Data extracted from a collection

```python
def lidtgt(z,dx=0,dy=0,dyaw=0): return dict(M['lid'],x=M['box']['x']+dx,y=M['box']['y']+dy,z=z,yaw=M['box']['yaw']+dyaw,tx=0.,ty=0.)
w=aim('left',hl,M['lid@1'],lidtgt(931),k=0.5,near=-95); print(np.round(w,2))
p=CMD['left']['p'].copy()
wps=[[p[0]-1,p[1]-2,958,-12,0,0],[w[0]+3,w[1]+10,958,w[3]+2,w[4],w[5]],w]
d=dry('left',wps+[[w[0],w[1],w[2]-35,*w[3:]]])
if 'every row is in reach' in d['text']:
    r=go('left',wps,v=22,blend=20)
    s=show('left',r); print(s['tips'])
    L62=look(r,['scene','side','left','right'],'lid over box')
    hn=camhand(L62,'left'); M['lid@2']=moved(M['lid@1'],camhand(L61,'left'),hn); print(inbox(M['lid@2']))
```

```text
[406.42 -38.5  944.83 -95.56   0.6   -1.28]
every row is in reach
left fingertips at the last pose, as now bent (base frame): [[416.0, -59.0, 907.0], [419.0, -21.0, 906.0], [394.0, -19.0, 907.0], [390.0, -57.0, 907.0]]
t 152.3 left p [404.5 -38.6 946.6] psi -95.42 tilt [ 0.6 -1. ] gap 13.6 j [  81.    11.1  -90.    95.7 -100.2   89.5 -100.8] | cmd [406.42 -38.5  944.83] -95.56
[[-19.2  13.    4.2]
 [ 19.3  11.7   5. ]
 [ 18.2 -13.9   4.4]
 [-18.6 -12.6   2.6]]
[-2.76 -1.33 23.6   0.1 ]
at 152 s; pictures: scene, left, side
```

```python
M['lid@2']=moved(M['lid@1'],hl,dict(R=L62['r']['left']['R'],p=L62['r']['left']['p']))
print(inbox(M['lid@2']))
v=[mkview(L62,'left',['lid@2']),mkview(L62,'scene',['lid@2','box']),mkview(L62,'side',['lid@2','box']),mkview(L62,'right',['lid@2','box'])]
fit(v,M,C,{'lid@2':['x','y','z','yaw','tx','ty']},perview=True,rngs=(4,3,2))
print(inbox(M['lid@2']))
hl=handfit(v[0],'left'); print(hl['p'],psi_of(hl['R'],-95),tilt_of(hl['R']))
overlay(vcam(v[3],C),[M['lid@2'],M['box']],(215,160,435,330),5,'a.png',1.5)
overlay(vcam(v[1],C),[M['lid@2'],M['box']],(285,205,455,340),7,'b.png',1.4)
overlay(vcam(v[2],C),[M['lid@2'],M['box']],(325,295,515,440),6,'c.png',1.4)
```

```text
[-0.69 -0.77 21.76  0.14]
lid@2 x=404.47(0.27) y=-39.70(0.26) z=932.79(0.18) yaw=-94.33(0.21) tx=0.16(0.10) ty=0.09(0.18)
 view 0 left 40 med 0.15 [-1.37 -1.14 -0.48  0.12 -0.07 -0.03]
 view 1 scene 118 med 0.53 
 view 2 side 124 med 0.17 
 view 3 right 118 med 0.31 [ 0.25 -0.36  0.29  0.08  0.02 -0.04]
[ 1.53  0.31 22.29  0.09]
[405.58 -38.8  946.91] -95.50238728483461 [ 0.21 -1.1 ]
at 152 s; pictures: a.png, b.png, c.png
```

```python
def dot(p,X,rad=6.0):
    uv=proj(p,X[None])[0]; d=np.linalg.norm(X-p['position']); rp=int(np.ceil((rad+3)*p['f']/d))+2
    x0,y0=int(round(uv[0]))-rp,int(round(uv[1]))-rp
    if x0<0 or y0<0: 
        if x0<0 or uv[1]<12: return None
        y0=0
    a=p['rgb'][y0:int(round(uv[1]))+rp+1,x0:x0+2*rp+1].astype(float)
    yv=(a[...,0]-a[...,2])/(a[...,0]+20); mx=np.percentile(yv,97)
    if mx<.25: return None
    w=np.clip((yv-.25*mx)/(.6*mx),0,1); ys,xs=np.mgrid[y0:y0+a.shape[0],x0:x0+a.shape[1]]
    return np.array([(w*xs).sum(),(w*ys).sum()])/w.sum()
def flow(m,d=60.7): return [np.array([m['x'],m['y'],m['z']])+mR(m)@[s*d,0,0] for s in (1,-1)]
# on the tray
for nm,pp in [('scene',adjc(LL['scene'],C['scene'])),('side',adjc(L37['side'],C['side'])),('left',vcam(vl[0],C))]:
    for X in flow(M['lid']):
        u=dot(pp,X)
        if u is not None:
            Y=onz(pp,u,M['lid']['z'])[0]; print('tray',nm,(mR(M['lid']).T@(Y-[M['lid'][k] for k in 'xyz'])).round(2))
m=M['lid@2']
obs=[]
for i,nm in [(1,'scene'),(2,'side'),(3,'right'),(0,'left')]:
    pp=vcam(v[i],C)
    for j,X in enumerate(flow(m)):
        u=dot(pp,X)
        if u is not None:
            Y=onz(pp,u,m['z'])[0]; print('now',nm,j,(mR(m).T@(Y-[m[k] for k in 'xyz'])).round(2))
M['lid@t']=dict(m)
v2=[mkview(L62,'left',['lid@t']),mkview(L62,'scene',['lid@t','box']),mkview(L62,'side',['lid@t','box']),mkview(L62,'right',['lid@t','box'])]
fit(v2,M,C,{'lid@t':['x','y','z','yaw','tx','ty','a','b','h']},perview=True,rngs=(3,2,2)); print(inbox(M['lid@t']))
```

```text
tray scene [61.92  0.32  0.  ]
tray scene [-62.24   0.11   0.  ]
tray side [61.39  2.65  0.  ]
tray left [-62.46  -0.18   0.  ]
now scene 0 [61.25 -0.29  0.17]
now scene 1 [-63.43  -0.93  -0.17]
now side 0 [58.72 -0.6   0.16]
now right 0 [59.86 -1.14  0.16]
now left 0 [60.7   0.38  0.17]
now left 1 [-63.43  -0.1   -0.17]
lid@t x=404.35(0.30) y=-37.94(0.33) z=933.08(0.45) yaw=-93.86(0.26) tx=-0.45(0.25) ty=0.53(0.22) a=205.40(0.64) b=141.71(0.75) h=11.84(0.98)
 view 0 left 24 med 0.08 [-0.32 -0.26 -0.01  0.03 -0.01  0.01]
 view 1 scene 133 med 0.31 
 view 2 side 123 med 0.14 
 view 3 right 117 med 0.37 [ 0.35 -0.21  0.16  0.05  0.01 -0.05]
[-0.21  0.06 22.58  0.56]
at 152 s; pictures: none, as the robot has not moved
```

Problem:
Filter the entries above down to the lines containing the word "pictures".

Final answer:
at 152 s; pictures: scene, left, side
at 152 s; pictures: a.png, b.png, c.png
at 152 s; pictures: none, as the robot has not moved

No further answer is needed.